Senior Director RTI Health Solutions BARCELONA, Spain
Background: Vulvar and vaginal atrophy (VVA) is a common condition, reported in surveys by approximately half of postmenopausal women. It results from estrogen deficiency; its symptoms include dyspareunia, vaginal dryness, and dysuria. Systemic and vaginal estrogen treatments, including but not limited to very low-dose vaginal estrogen (VLDVE) therapy, defined as 10 µg or less estradiol or 0.30 mg or less conjugated estrogens daily, have proven successful in controlling VVA symptoms.

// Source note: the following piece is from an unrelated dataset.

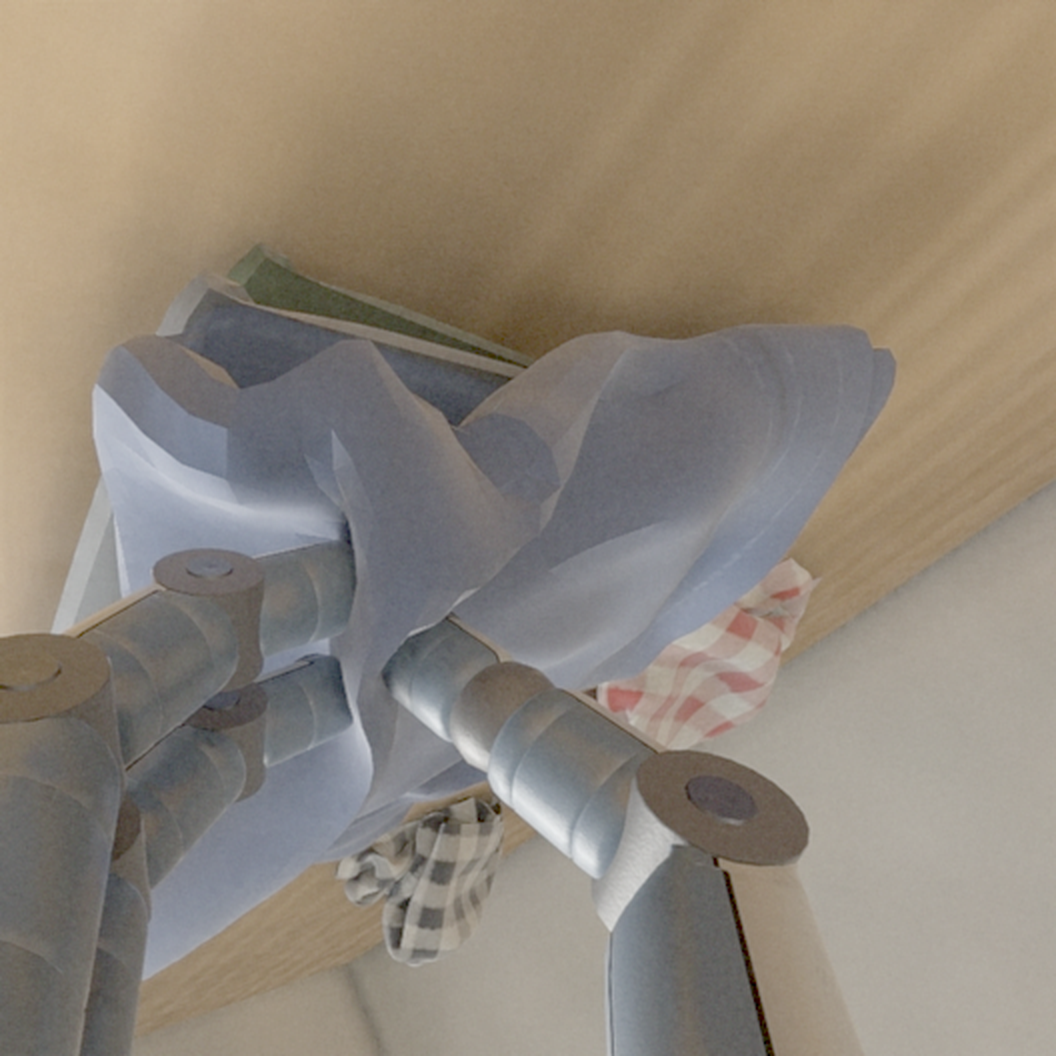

Objectives: The objective of this drug-utilization study was to describe the duration and patterns of use of VLDVE products as part of a postmarketing requirement for the VLDVE Imvexxy (estradiol vaginal inserts) from the United States Food and Drug Administration (EUPAS41957).
Methods: This cohort study used United States Aetna claims data from July 2018 through June 2022 and the Optum Research Database from July 2018 through December 2021 and included women aged 50 years or older with 12 months of continuous enrollment and no documented hysterectomy. Follow-up ended at the earliest of endometrial cancer diagnosis, hysterectomy, death, disenrollment, or end of the study period. Among these women, we quantified the number of treatment episodes, duration of treatment, prior use of systemic estrogens, and concomitant use of VLDVE and systemic estrogens.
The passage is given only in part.